Церемония проходила со всею тою торжественностью, к которой обязывало церковь присутствие императрицы и высших сановников. Елизавета Петровна следила за богослужением с полным благоговением, которое постоянно выказывала при всех религиозных торжествах. Все придворные с пунктуальной заботливостью согласовали выражение своих лиц с выражением лица императрицы, и двор представлял собою картину глубочайшего благоговения и вдохновлённой благодарности за дарованную Богом победу над пруссаками.
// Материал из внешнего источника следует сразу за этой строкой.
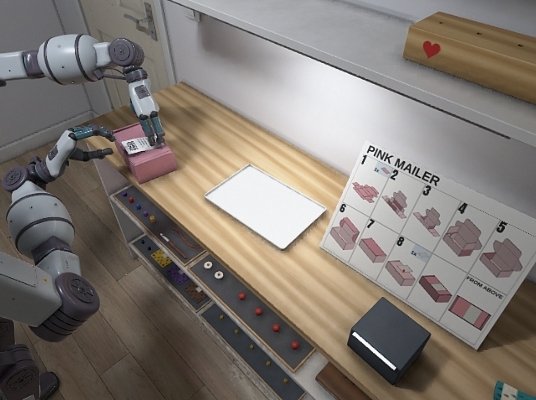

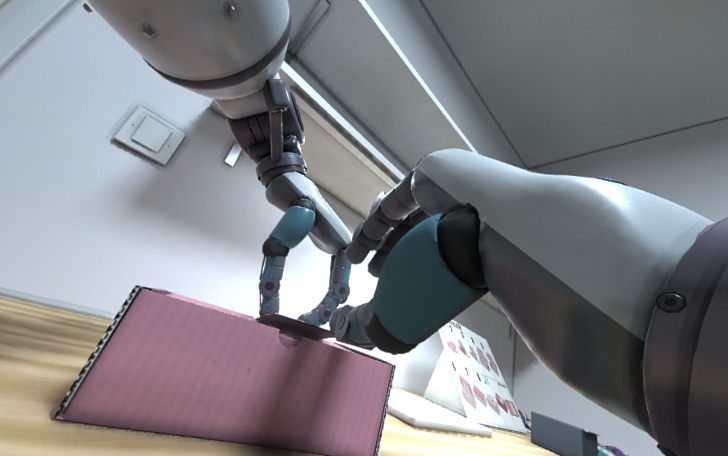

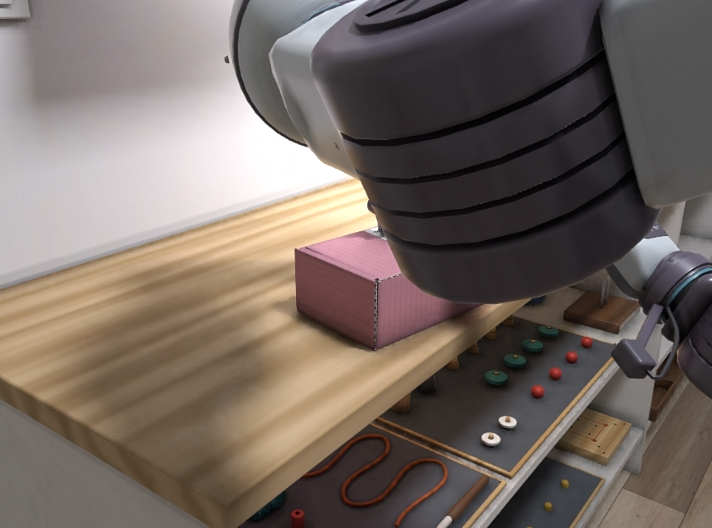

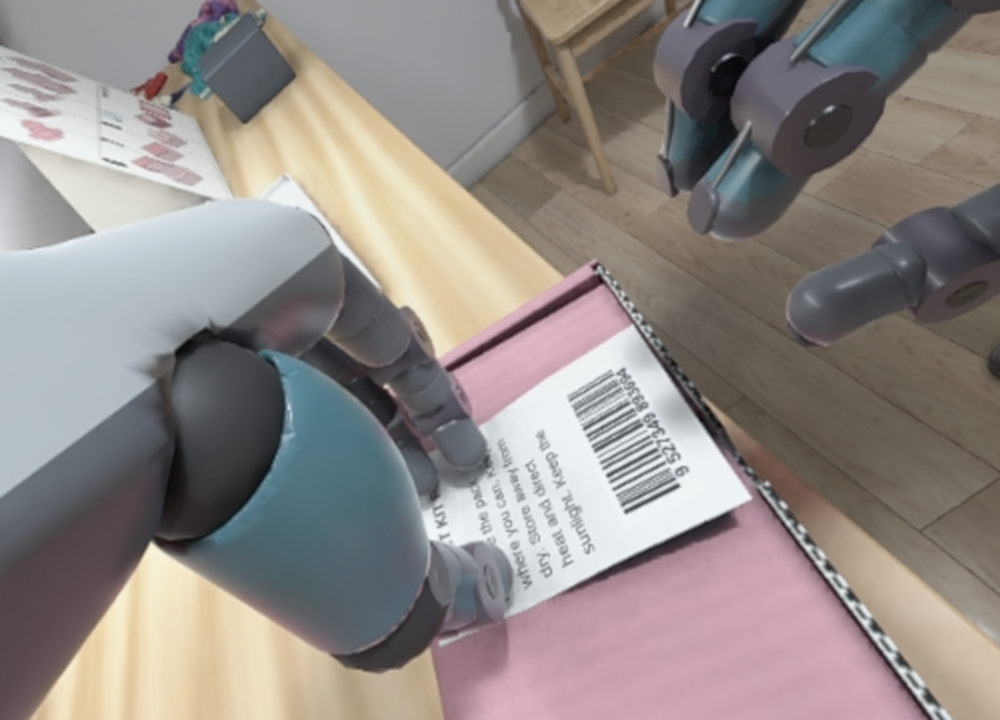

Однако каждый в душе был занят, конечно, своими собственными мыслями, в особенности те из придворных, которые стояли достаточно близко, чтобы слышать всё происходившее в кабинете государыни, роясь в догадках, усердно подыскивали объяснения очевидно немилостивому замечанию её императорского величества при приёме представившегося графа Понятовского и столь же тёмным по её смыслу замечаниям относительно раскрытия государственной измены, гнездившейся вокруг великого князя. И то, и другое интриговало тем более, что, судя по изумлённым лицам графов Ивана Ивановича Шувалова и Алексея Григорьевича Разумовского, причины этого не могли быть известны даже и этим наиболее доверенным друзьям императрицы.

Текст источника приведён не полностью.